Приблизившись, Терентий увидел, что солдат просто старательно слюнявит языком край скрученной из газеты цигарки. Лицо измученное, а глаза посмеивались.

– В каком вы виде! – кричал лейтенант, недавний, видно, выпускник военного училища. – Небрит, шинель грязная, ремень на боку!

Солдат, наконец, склеил цигарку и ответил:

– А что? Я ведь шофер, товарищ лейтенант. Как шинели не быть грязной, если приходится постоянно под машиной елозить – старенькая она у меня, ломается часто.

Лейтенант взвился со стула и долго грозил пальцем солдату, беззвучно шевеля губами, пока не прорезался голос:

– Не смейте пререкаться со старшим по званию! Наряд вне очереди захотели?

Солдат откинул назад голову, готовясь, вероятно, засмеяться: здесь, в глуши – наряд вне очереди? Снег что ли от крыльца отгребать? Тут он посмотрел на Терентия и неожиданно облапил так, что тот охнул – плечо еще побаливало.

– Тереха! Да ты ли это? Живой, а? Здоровый, а? Ух, ты! А я все у Крюкова спрашивал, где ты есть, как ты в госпитале, – и они закружили по избе, похлопывая друг друга по спине.

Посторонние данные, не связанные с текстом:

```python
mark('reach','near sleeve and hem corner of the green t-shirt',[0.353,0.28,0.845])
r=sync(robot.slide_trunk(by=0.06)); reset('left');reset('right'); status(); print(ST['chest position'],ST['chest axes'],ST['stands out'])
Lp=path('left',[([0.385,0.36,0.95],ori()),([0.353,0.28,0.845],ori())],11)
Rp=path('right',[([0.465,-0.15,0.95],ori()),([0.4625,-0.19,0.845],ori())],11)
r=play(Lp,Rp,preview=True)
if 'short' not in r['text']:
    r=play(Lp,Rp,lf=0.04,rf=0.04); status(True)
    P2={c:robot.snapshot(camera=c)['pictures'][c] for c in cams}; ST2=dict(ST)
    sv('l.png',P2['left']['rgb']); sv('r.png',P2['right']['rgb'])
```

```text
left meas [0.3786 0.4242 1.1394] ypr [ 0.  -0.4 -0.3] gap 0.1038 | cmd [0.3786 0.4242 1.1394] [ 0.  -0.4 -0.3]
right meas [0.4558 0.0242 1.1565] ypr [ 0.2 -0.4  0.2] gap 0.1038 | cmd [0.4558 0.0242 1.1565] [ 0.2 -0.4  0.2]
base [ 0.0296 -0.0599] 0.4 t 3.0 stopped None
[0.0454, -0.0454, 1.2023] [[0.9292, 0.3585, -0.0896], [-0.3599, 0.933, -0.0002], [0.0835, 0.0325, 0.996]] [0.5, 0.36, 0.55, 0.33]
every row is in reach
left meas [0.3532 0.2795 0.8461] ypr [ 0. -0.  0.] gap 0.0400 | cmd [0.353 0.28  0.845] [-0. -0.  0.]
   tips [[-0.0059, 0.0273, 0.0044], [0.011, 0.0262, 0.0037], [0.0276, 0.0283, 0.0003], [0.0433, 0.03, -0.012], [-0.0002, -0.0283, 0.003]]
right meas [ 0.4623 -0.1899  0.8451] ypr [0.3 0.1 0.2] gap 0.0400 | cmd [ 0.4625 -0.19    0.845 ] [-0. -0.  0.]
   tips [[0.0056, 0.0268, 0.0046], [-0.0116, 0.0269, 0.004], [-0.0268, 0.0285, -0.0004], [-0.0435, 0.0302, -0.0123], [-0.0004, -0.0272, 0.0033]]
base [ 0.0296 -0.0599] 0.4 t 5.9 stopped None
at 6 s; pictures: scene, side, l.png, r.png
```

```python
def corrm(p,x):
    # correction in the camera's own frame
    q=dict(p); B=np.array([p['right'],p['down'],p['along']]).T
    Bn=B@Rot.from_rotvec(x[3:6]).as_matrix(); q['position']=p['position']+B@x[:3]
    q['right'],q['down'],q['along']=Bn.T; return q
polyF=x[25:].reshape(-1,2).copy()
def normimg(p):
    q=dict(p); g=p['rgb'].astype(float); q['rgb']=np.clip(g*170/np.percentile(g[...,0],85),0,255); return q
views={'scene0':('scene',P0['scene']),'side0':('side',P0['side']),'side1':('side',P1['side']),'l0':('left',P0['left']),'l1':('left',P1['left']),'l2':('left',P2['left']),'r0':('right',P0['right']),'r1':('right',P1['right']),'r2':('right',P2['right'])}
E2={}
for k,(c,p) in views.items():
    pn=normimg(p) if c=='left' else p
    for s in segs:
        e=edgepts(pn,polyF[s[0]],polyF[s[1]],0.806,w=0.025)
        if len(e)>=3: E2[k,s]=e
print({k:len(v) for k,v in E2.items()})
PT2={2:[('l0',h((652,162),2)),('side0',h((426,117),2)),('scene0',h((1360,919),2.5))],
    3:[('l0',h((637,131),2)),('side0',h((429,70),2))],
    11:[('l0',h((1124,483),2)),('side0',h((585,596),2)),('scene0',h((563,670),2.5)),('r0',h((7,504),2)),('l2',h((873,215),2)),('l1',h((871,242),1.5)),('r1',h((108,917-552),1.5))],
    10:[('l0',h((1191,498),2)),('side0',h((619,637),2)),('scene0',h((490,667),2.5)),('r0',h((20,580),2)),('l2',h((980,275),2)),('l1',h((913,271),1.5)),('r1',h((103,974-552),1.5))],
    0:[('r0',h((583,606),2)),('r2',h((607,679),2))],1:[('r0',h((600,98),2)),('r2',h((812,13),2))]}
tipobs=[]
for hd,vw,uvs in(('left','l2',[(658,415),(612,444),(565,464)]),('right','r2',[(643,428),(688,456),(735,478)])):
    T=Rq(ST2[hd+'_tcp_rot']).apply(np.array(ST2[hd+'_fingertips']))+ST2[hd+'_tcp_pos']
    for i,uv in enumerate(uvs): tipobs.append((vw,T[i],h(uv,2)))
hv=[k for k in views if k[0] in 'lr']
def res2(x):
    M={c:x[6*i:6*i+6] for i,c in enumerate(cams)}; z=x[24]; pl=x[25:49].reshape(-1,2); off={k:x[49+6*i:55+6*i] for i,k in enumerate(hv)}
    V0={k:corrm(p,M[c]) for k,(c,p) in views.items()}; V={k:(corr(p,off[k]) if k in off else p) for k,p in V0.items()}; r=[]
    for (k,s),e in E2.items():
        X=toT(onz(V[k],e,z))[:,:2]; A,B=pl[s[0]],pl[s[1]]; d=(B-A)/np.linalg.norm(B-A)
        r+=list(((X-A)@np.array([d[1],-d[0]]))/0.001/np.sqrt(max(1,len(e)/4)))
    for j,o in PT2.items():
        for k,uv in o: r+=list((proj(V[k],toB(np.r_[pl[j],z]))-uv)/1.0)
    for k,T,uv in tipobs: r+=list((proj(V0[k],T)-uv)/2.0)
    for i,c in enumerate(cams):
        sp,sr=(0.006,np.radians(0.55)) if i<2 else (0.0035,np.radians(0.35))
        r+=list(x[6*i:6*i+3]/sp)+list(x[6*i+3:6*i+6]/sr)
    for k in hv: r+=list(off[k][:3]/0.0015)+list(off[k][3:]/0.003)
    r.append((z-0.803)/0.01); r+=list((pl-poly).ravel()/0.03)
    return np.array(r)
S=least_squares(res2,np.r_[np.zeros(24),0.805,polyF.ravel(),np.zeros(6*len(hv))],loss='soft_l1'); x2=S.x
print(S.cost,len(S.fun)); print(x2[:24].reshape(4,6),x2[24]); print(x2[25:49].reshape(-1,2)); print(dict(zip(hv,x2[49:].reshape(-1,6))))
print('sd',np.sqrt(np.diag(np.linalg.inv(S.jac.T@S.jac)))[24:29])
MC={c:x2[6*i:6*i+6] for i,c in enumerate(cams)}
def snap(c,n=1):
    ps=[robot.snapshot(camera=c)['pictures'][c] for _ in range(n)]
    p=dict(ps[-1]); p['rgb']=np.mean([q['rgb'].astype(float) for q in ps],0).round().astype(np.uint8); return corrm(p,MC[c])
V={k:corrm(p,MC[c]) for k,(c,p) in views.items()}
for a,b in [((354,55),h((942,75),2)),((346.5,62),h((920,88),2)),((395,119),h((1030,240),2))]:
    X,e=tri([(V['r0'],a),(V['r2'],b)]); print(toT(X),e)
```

Лейтенант застыл с открытым ртом, но, видя, что все внимание подчиненных направлено на двух друзей – ведь как видеть приятно: встретились однополчане, которые на фронте бывают друг другу роднее родных, и махнул рукой.

Вообще-то не такой уж и плохой был этот мальчишка-лейтенант. Всегда подтянут и выбрит, хотя вместо бороды рос какой-то противный, по его мнению, цыплячий пух. Он всегда сурово хмурился, стараясь за напускной строгостью скрыть опасение, что подчиненные не будут его уважать, как командира. А больше того злился на начальство, что его, одного из всех прибывших в полк молодых офицеров, направили в тыл, а остальных – на передовую.

И вот приходится командовать пожилыми дядьками, не раз и не два побывавшими на передовой. В его взвод попадали выздоравливающие солдаты после госпиталя и время от времени то один, то другой отзывался из взвода, а на его место прибывал другой. А он, лейтенант, офицер – в глубине души он считал: боевой офицер – торчит в этой дыре уже третий месяц. Но службу нес исправно, командование им было довольно. Во взводе не было небритых, небрежно одетых, грязных, на каждом – свежий подворотничок. Солдаты старательно выполняли распоряжения командира, и не знал молоденький лейтенант, что за глаза все эти пожилые дядьки звали его просто Вовчиком. И не потому, что не уважали. Просто у многих были дома или на фронте точно такие же мальчики-сыновья, и, глядя на лейтенанта, вспоминали солдаты своих детей, от всей души желая лейтенанту выжить в страшной военной мясорубке.

– Вася, Антипыч! – узнал в солдате-шофере Терентий своего земляка, и тоже начал радостно тискать друга, аж покряхтывал Василий Антипов. – Ты куда? Не к нам ли?

Машина медленно плыла по заснеженной дороге, урчала мотором надсадно и жалобно – полуторка Василия шла первой после снегопада. Он выехал с железнодорожной станции, куда привозил раненых, едва распогодилось. На склады завернул, чтобы не возвращаться пустым, и загрузился снарядами. Антипов – горячий и шебутной, яростный в работе. Только он мог вот так, в одиночку, ехать по заметенной метелью дороге, и никто больше Антипова не делал ездок от полкового госпиталя до станции. Случалось, поучали, мол, зачем рейс продлевать, на склад заезжать да загружаться, себя мучить. На эти слова обычно дерзкий и злой на язык Антипов ничего не отвечал, просто презрительно и смачно сплевывал под ноги нравоучителю и отходил.